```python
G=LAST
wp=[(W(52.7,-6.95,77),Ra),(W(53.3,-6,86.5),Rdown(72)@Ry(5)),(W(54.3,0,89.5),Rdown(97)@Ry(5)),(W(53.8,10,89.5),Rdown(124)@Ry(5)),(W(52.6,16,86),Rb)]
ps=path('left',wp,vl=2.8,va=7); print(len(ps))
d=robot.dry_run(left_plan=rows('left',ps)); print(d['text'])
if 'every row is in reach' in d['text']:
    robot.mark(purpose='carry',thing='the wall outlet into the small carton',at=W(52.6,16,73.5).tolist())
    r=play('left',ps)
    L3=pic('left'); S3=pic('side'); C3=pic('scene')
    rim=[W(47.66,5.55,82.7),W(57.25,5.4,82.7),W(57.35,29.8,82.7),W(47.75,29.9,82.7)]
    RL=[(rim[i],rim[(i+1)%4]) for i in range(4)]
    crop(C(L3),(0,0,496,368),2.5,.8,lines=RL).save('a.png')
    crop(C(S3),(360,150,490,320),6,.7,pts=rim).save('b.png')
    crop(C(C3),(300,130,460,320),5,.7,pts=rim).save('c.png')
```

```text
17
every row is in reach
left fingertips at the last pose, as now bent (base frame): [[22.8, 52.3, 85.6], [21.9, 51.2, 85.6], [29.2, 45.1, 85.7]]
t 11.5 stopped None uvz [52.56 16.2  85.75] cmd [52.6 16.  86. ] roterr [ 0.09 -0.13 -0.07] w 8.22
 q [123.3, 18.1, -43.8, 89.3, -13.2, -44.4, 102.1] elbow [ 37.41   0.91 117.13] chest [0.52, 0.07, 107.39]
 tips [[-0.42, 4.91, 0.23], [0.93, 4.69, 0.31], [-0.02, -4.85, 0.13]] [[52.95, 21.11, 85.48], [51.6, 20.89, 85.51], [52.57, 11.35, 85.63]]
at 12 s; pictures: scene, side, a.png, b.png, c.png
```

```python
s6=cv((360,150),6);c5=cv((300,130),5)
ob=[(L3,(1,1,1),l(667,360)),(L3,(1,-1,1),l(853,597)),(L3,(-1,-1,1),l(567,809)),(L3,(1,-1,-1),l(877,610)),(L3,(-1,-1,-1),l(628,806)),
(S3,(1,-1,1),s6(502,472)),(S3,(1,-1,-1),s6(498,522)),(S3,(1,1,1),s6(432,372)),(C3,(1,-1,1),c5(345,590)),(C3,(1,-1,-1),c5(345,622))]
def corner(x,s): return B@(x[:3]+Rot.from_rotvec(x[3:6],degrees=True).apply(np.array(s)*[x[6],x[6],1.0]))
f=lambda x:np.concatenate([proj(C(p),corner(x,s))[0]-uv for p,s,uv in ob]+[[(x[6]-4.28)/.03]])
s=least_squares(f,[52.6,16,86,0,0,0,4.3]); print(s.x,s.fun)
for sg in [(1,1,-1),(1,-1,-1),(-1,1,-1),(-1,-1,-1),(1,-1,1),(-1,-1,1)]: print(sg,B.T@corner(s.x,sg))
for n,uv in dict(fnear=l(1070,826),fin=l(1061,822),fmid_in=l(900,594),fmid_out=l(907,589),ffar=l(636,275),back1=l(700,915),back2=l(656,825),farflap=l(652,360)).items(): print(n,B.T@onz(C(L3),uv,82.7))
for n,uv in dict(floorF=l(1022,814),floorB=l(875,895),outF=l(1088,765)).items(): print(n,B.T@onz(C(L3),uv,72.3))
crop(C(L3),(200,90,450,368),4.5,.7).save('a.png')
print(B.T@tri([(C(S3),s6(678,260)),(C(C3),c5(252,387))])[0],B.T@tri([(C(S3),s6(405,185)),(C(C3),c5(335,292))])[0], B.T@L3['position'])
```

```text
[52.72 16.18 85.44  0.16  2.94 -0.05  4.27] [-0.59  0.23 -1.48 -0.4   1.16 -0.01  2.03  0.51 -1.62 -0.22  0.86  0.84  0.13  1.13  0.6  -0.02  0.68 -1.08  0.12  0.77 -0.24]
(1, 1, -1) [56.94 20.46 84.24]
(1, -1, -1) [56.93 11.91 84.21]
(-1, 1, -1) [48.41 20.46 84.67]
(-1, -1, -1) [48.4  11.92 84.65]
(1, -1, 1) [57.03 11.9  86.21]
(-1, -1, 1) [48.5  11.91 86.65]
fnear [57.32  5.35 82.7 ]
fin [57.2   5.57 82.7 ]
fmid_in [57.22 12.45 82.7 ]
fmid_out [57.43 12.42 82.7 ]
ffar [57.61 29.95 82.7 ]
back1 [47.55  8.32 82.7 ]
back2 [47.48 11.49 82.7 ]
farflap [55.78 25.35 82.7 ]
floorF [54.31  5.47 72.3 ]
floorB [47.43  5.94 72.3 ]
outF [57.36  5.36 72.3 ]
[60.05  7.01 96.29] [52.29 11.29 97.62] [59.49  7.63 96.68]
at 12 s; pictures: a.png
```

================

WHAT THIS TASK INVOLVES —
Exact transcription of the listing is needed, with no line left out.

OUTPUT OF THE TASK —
```python
G=LAST
wp=[(W(52.7,-6.95,77),Ra),(W(53.3,-6,86.5),Rdown(72)@Ry(5)),(W(54.3,0,89.5),Rdown(97)@Ry(5)),(W(53.8,10,89.5),Rdown(124)@Ry(5)),(W(52.6,16,86),Rb)]
ps=path('left',wp,vl=2.8,va=7); print(len(ps))
d=robot.dry_run(left_plan=rows('left',ps)); print(d['text'])
if 'every row is in reach' in d['text']:
    robot.mark(purpose='carry',thing='the wall outlet into the small carton',at=W(52.6,16,73.5).tolist())
    r=play('left',ps)
    L3=pic('left'); S3=pic('side'); C3=pic('scene')
    rim=[W(47.66,5.55,82.7),W(57.25,5.4,82.7),W(57.35,29.8,82.7),W(47.75,29.9,82.7)]
    RL=[(rim[i],rim[(i+1)%4]) for i in range(4)]
    crop(C(L3),(0,0,496,368),2.5,.8,lines=RL).save('a.png')
    crop(C(S3),(360,150,490,320),6,.7,pts=rim).save('b.png')
    crop(C(C3),(300,130,460,320),5,.7,pts=rim).save('c.png')
```

```text
17
every row is in reach
left fingertips at the last pose, as now bent (base frame): [[22.8, 52.3, 85.6], [21.9, 51.2, 85.6], [29.2, 45.1, 85.7]]
t 11.5 stopped None uvz [52.56 16.2  85.75] cmd [52.6 16.  86. ] roterr [ 0.09 -0.13 -0.07] w 8.22
 q [123.3, 18.1, -43.8, 89.3, -13.2, -44.4, 102.1] elbow [ 37.41   0.91 117.13] chest [0.52, 0.07, 107.39]
 tips [[-0.42, 4.91, 0.23], [0.93, 4.69, 0.31], [-0.02, -4.85, 0.13]] [[52.95, 21.11, 85.48], [51.6, 20.89, 85.51], [52.57, 11.35, 85.63]]
at 12 s; pictures: scene, side, a.png, b.png, c.png
```

```python
s6=cv((360,150),6);c5=cv((300,130),5)
ob=[(L3,(1,1,1),l(667,360)),(L3,(1,-1,1),l(853,597)),(L3,(-1,-1,1),l(567,809)),(L3,(1,-1,-1),l(877,610)),(L3,(-1,-1,-1),l(628,806)),
(S3,(1,-1,1),s6(502,472)),(S3,(1,-1,-1),s6(498,522)),(S3,(1,1,1),s6(432,372)),(C3,(1,-1,1),c5(345,590)),(C3,(1,-1,-1),c5(345,622))]
def corner(x,s): return B@(x[:3]+Rot.from_rotvec(x[3:6],degrees=True).apply(np.array(s)*[x[6],x[6],1.0]))
f=lambda x:np.concatenate([proj(C(p),corner(x,s))[0]-uv for p,s,uv in ob]+[[(x[6]-4.28)/.03]])
s=least_squares(f,[52.6,16,86,0,0,0,4.3]); print(s.x,s.fun)
for sg in [(1,1,-1),(1,-1,-1),(-1,1,-1),(-1,-1,-1),(1,-1,1),(-1,-1,1)]: print(sg,B.T@corner(s.x,sg))
for n,uv in dict(fnear=l(1070,826),fin=l(1061,822),fmid_in=l(900,594),fmid_out=l(907,589),ffar=l(636,275),back1=l(700,915),back2=l(656,825),farflap=l(652,360)).items(): print(n,B.T@onz(C(L3),uv,82.7))
for n,uv in dict(floorF=l(1022,814),floorB=l(875,895),outF=l(1088,765)).items(): print(n,B.T@onz(C(L3),uv,72.3))
crop(C(L3),(200,90,450,368),4.5,.7).save('a.png')
print(B.T@tri([(C(S3),s6(678,260)),(C(C3),c5(252,387))])[0],B.T@tri([(C(S3),s6(405,185)),(C(C3),c5(335,292))])[0], B.T@L3['position'])
```

```text
[52.72 16.18 85.44  0.16  2.94 -0.05  4.27] [-0.59  0.23 -1.48 -0.4   1.16 -0.01  2.03  0.51 -1.62 -0.22  0.86  0.84  0.13  1.13  0.6  -0.02  0.68 -1.08  0.12  0.77 -0.24]
(1, 1, -1) [56.94 20.46 84.24]
(1, -1, -1) [56.93 11.91 84.21]
(-1, 1, -1) [48.41 20.46 84.67]
(-1, -1, -1) [48.4  11.92 84.65]
(1, -1, 1) [57.03 11.9  86.21]
(-1, -1, 1) [48.5  11.91 86.65]
fnear [57.32  5.35 82.7 ]
fin [57.2   5.57 82.7 ]
fmid_in [57.22 12.45 82.7 ]
fmid_out [57.43 12.42 82.7 ]
ffar [57.61 29.95 82.7 ]
back1 [47.55  8.32 82.7 ]
back2 [47.48 11.49 82.7 ]
farflap [55.78 25.35 82.7 ]
floorF [54.31  5.47 72.3 ]
floorB [47.43  5.94 72.3 ]
outF [57.36  5.36 72.3 ]
[60.05  7.01 96.29] [52.29 11.29 97.62] [59.49  7.63 96.68]
at 12 s; pictures: a.png
```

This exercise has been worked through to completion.